Intern
Machine Learning for Complex Networks

Algorithms, AI, and Data Science II

Artificial intelligence (AI) and data science have become key technologies that are transforming virtually all aspects of science, industry, and society. They enable us implement systems that are able to perceive their environment, formally represent knowledge about the world, and engage in automatic reasoning and problem-solcing, possibly based on incomplete or uncertain information. But how can we use machines to formally represent knowledge about the world and how can we use algorithms to automatically derive conclusions based on prior knowledge and empirical observations? How can we measure the information content of data and how can we detect relevant patterns and causal relationships? And which algorithmic strategies can we use to address common optimization problems in artificial intelligence and machine learning?

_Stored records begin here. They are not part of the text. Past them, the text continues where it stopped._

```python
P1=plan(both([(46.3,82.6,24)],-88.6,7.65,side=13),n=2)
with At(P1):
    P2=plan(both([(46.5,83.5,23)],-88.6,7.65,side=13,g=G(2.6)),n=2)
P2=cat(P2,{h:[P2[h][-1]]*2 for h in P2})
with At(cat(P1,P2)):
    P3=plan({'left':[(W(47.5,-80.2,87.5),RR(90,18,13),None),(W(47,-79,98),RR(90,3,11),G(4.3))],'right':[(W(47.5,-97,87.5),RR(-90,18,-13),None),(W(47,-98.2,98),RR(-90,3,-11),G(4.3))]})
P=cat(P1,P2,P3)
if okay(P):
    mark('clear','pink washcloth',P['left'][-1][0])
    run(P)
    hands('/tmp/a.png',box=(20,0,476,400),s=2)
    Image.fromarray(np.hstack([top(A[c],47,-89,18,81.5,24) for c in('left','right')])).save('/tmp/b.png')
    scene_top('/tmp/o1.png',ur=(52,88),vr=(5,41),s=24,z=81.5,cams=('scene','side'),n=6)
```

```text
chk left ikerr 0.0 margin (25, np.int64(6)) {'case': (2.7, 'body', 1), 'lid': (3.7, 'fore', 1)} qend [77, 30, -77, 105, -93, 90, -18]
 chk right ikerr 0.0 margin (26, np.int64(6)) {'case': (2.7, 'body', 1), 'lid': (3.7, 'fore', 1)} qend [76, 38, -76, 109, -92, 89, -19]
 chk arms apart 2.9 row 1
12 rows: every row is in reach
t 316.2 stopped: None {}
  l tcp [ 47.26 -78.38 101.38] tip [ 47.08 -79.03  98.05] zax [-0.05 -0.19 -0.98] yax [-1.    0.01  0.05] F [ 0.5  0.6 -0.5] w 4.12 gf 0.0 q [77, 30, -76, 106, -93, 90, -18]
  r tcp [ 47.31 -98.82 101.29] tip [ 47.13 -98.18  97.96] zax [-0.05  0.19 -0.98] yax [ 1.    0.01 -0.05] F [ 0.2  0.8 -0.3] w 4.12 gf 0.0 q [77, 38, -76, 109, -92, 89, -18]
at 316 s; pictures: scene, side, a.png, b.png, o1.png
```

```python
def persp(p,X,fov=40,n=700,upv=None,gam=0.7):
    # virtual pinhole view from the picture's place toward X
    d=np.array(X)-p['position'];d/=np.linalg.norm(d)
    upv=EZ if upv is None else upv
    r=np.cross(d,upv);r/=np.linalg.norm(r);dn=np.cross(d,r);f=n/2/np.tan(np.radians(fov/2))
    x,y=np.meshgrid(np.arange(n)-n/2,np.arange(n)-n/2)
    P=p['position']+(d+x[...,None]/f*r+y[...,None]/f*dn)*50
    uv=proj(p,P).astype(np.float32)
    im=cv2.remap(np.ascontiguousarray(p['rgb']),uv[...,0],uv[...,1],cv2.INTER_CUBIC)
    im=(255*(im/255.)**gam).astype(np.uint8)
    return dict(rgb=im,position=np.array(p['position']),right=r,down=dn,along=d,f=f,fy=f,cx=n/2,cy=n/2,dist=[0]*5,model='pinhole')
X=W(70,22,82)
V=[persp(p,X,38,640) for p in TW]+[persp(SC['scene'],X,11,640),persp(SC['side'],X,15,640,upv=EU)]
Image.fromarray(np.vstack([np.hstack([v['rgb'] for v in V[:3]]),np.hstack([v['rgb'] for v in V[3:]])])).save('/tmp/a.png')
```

Building on the first part Algorithms, AI, and Data Science I, this subsequent course will equip BSc students with key concepts and algorithms that are the foundation of computer science, artificial intelligence, and data science. The course will introduce formal computational models that are used to study and define concepts like "computability'' or "machine intelligence''. It further shows how formal logics can be used for knowledge representation and automatic reasoning.

Students will understand how statistical methods can be used to reason about data, how we can use mathematical approaches to formalize concepts like information and how algorithms can be used to compress data and find significant patterns. Addressing data with complex topologies, a final part of the lecture covers advanced algorithms for graph-theoretic and geometric problems.

The course combines a series of lectures -- which introduce basic concepts and algorithms in computer science, AI, and data science -- with weekly exercises that show how we can implement and apply those algorithms in python. The course material consists of lecture slides and jupyter notebooks. Students can apply and deepen their knowledge through weekly exercise sheets. The successful completion of the course requires to pass a final written exam.